In researching this topic, it soon became abundantly clear that there are significant gaps in our knowledge and many unanswered questions remain:
- Where multiple endocrine disruptors are present in the same product, do they have a synergistic or cumulative effect?
- The ability to successfully produce live offspring (fecundability) is complex and couple-dependent. Males will also be exposed to endocrine disruptors in their daily lives, how much of an effect does this exposure have on a couple’s fertility? Are the chemicals typically the same, or different; and could things that are relatively harmless to females, have a more drastic effect on the male reproductive system?

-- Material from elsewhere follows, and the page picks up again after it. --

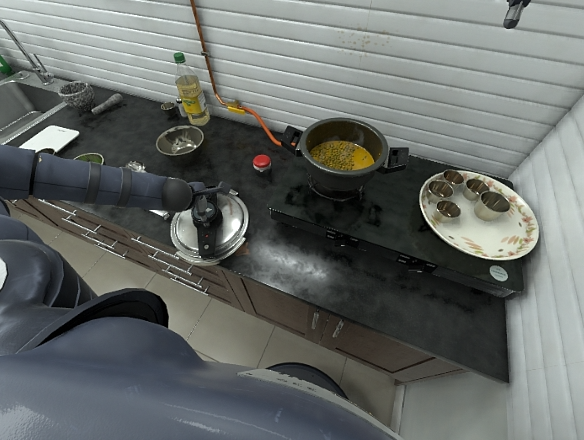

- The conclusions we are trying to make at this stage are largely based on animal studies. Those looking at human cases, tend to use the success and/or failure rate of IVF as a measure. There is a need for more studies designed to look at TTP, using environmentally-relevant doses of chemicals.
So where does this leave us? Preliminary work provides few definitive conclusions, but certainly raises awareness of just how widely used some of these chemicals are. Perhaps it is time we all made a switch away from chemically-laden products with incomplete safety profiles? Whilst the data remains inconclusive from a scientifically significant perspective, the fact is that more and more people want to understand exactly what ingredients are in the products they are using. So much so, that there are a growing number of ‘clean beauty’ products available; products that promote their use of natural, chemical-free ingredients.
- Cho, Yeon Jean, et al. “Nonpersistent Endocrine Disrupting Chemicals and Reproductive Health of Women.” Obstetrics & Gynecology Science, vol. 63, no. 1, Jan. 2020, pp. 1–12., doi:10.5468/ogs.2020.63.1.1.
- Hipwell, Alison E, et al. “Exposure to Non-Persistent Chemicals in Consumer Products and Fecundability: a Systematic Review.” Human Reproduction Update, vol. 25, no. 1, 1 Jan. 2019, pp. 51–71., doi:10.1093/humupd/dmy032.
- Rattan, Saniya, et al. “Exposure to Endocrine Disruptors during Adulthood: Consequences for Female Fertility.” Journal of Endocrinology, vol. 233, no. 3, June 2017, pp. R109–R129., doi:10.1530/joe-17-0023.
- Smarr, Melissa M., et al. “Urinary Concentrations of Parabens and Other Antimicrobial Chemicals and Their Association with Couples’ Fecundity.” Environmental Health Perspectives, vol. 125, no. 4, Apr. 2017, pp. 730–736., doi:10.1289/ehp189.